Mobil automatic transmission atau transmisi otomatis tidak asing bagi Anda yang sering menggunakannya sebagai kendaraan sehari-hari. Berbeda dari transmisi manual, mobil dengan transmisi otomatis atau mobil matic tidak dilengkapi dengan pedal kopling serta engine brake yang memadai.

Oleh karena itu, diperlukan perhatian serta ketelitian dalam mengemudikanya, terutama di jalanan menanjak dan jalanan dengan turunan tajam. Lantas, bagaimana cara mengemudikan jenis mobil satu ini dengan aman di jalanan dengan tanjakan atau turunan yang tajam? Simak penjelasannya!

Mobil Transmisi Automatic
Pajero sport automatic transmition

Cara Mengendarai Mobil Matic Berdasarkan Kondisi Jalan

Berkendara dengan mobil matic memang perlu trik, apalagi mobil ini tidak memiliki pedal kopling dan engine break.

1. Jalan Tanjakan

Jalanan rata sudah menjadi hal yang biasa, bahkan terbilang sangat mudah untuk dilalui. Berbeda dengan jalan menanjak, terlebih jika tanjakan memiliki sudut kemiringan lebih dari 45 derajat.

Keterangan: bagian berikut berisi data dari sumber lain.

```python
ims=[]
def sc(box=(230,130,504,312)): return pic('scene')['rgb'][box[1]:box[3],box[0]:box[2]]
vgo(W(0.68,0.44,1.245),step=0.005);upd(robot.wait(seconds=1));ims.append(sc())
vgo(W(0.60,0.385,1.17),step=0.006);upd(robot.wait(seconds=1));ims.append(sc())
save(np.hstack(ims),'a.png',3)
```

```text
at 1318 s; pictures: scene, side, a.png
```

Tapi jangan khawatir, mobil matic memiliki kemampuan untuk menjaga mesin tetap menyala sekalipun beban mesin terasa berat, sehingga Anda tidak perlu memiliki keahlian khusus untuk memainkan pedal rem, kopling atau hand rem.

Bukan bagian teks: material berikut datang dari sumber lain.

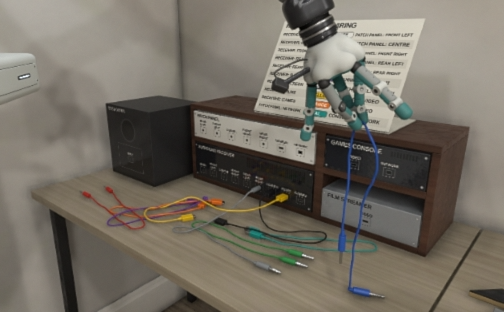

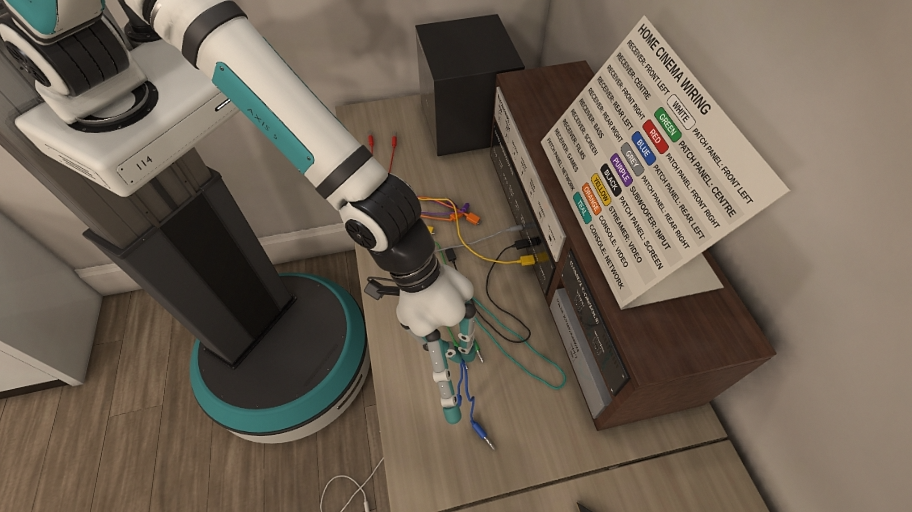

Kuncinya adalah tetap tenang, ambil ancang – ancang, gunakan gigi terendah. Gunakan mode sport jika kendaraan Anda di lengkapi dengan mode khusus ini. Biasanya ada tambahan tombol di tuas presneling atau tuas transmisi.

Kemudian injak gas dan atur kecepatan serta RPM mobil agar mesin tidak overhaul. Seandainya, mobil Anda tetap tidak kuat atau spinning, usahakan tetap tenang dan cari tempat mundur untuk putar balik. Anda dapat mencoba kembali atau memilih jalur lain.

Mengendarai Mobil Automatic Transmition
Mengendarai Mobil Automatic Transmition

2. Jalan Turunan

Jalan menurun dianggap lebih beresiko bagi mobil matic dibanding dengan jalan tanjakan. Terlebih mobil matic tidak dilengkapi dengan enggin break yang memadai, membuat seluruh beban mobil hanya bertumpu pada sistem pengereman saja. Lalu, bagaimana agar berkendara dengan transmisi otomatis tetap aman dan nyaman?

Pada posisi puncak turunan, usahakan memperlambat laju mobil. Kemudian pindahkan posisi transmisi pada gigi terendah dan biarkan mobil menuruni jalan dengan lambat. Gunakan rem seperlunya, terutama pada saat kecepatan  yang Anda rasa di luar batas dan hindari menginjak rem secara terus menerus. Hal ini bertujuan untuk menjaga kondisi suhu kampas rem tetap pada kondisi aman.

Adapun hal yang sering terjadi dan dapat berakibat fatal adalah ketika suhu kampas rem melebihi batas normal atau overheat maka sistem pengereman akan kehilangan daya cengkeram. Pemindahan tuas transmisi ke posisi terendah merupakan upaya untuk mengurangi laju mobil sekaligus mengurangi beban sistem pengereman. Jika tuas rem tidak berfungsi, maka otomatis tuas hand rem juga tidak akan banyak membantu.

Selamat berkendara, utamakan keselamatan dan selalu memeriksa kondidi kendaraan sebelum berkendara. Semoga Anda tetap aman dalam berkendara serta terhindar dari kejadian yang tidak Anda inginkan.